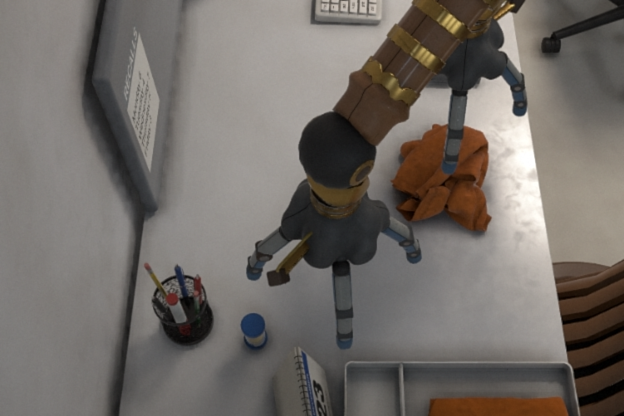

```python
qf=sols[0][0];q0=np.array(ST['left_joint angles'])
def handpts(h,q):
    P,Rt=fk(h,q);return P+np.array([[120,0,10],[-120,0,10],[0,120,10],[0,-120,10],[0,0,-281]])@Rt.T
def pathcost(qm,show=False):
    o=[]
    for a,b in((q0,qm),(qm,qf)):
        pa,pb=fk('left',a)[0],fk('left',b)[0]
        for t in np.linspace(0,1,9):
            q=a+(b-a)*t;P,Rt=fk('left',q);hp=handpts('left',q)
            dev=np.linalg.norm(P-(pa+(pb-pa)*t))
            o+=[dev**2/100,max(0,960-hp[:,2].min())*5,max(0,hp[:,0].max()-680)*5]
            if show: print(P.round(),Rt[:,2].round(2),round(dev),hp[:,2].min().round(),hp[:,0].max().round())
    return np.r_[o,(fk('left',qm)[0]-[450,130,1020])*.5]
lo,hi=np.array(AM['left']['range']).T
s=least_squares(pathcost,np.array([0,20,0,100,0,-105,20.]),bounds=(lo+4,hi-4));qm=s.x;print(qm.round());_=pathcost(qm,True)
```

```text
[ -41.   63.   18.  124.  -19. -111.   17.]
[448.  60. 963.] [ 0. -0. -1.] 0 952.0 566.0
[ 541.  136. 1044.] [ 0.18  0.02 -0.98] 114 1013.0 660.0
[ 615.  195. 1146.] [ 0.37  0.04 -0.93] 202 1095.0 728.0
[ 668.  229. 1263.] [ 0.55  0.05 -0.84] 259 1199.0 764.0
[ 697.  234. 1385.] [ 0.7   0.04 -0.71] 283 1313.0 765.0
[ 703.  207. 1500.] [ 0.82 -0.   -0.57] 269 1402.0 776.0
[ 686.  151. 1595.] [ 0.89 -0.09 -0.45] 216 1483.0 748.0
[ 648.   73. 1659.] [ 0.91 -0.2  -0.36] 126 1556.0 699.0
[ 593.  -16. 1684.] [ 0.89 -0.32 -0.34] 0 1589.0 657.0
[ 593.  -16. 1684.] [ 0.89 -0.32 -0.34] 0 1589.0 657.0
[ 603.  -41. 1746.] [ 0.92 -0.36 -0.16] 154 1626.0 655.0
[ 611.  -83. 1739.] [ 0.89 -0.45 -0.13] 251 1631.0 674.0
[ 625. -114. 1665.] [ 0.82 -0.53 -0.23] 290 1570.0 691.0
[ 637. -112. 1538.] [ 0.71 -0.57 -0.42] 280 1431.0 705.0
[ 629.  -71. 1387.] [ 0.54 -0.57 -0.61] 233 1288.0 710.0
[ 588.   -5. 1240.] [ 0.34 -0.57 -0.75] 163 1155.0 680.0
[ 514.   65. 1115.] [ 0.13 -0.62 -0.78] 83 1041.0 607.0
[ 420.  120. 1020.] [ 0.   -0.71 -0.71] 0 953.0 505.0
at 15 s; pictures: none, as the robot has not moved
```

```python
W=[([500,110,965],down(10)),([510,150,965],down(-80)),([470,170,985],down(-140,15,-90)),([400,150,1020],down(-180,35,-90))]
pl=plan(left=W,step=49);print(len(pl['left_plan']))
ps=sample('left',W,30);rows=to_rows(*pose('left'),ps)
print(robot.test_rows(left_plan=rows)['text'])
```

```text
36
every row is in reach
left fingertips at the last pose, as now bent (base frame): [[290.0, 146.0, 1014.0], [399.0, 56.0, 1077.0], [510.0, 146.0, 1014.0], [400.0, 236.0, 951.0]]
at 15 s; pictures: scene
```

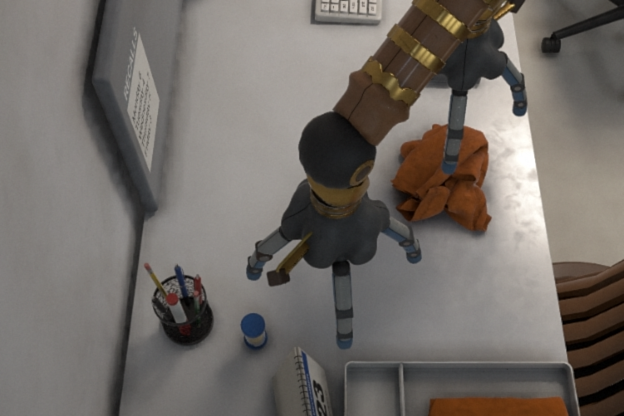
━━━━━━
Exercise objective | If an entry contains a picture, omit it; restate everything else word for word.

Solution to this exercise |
```python
qf=sols[0][0];q0=np.array(ST['left_joint angles'])
def handpts(h,q):
    P,Rt=fk(h,q);return P+np.array([[120,0,10],[-120,0,10],[0,120,10],[0,-120,10],[0,0,-281]])@Rt.T
def pathcost(qm,show=False):
    o=[]
    for a,b in((q0,qm),(qm,qf)):
        pa,pb=fk('left',a)[0],fk('left',b)[0]
        for t in np.linspace(0,1,9):
            q=a+(b-a)*t;P,Rt=fk('left',q);hp=handpts('left',q)
            dev=np.linalg.norm(P-(pa+(pb-pa)*t))
            o+=[dev**2/100,max(0,960-hp[:,2].min())*5,max(0,hp[:,0].max()-680)*5]
            if show: print(P.round(),Rt[:,2].round(2),round(dev),hp[:,2].min().round(),hp[:,0].max().round())
    return np.r_[o,(fk('left',qm)[0]-[450,130,1020])*.5]
lo,hi=np.array(AM['left']['range']).T
s=least_squares(pathcost,np.array([0,20,0,100,0,-105,20.]),bounds=(lo+4,hi-4));qm=s.x;print(qm.round());_=pathcost(qm,True)
```

```text
[ -41.   63.   18.  124.  -19. -111.   17.]
[448.  60. 963.] [ 0. -0. -1.] 0 952.0 566.0
[ 541.  136. 1044.] [ 0.18  0.02 -0.98] 114 1013.0 660.0
[ 615.  195. 1146.] [ 0.37  0.04 -0.93] 202 1095.0 728.0
[ 668.  229. 1263.] [ 0.55  0.05 -0.84] 259 1199.0 764.0
[ 697.  234. 1385.] [ 0.7   0.04 -0.71] 283 1313.0 765.0
[ 703.  207. 1500.] [ 0.82 -0.   -0.57] 269 1402.0 776.0
[ 686.  151. 1595.] [ 0.89 -0.09 -0.45] 216 1483.0 748.0
[ 648.   73. 1659.] [ 0.91 -0.2  -0.36] 126 1556.0 699.0
[ 593.  -16. 1684.] [ 0.89 -0.32 -0.34] 0 1589.0 657.0
[ 593.  -16. 1684.] [ 0.89 -0.32 -0.34] 0 1589.0 657.0
[ 603.  -41. 1746.] [ 0.92 -0.36 -0.16] 154 1626.0 655.0
[ 611.  -83. 1739.] [ 0.89 -0.45 -0.13] 251 1631.0 674.0
[ 625. -114. 1665.] [ 0.82 -0.53 -0.23] 290 1570.0 691.0
[ 637. -112. 1538.] [ 0.71 -0.57 -0.42] 280 1431.0 705.0
[ 629.  -71. 1387.] [ 0.54 -0.57 -0.61] 233 1288.0 710.0
[ 588.   -5. 1240.] [ 0.34 -0.57 -0.75] 163 1155.0 680.0
[ 514.   65. 1115.] [ 0.13 -0.62 -0.78] 83 1041.0 607.0
[ 420.  120. 1020.] [ 0.   -0.71 -0.71] 0 953.0 505.0
at 15 s; pictures: none, as the robot has not moved
```

```python
W=[([500,110,965],down(10)),([510,150,965],down(-80)),([470,170,985],down(-140,15,-90)),([400,150,1020],down(-180,35,-90))]
pl=plan(left=W,step=49);print(len(pl['left_plan']))
ps=sample('left',W,30);rows=to_rows(*pose('left'),ps)
print(robot.test_rows(left_plan=rows)['text'])
```

```text
36
every row is in reach
left fingertips at the last pose, as now bent (base frame): [[290.0, 146.0, 1014.0], [399.0, 56.0, 1077.0], [510.0, 146.0, 1014.0], [400.0, 236.0, 951.0]]
at 15 s; pictures: scene
```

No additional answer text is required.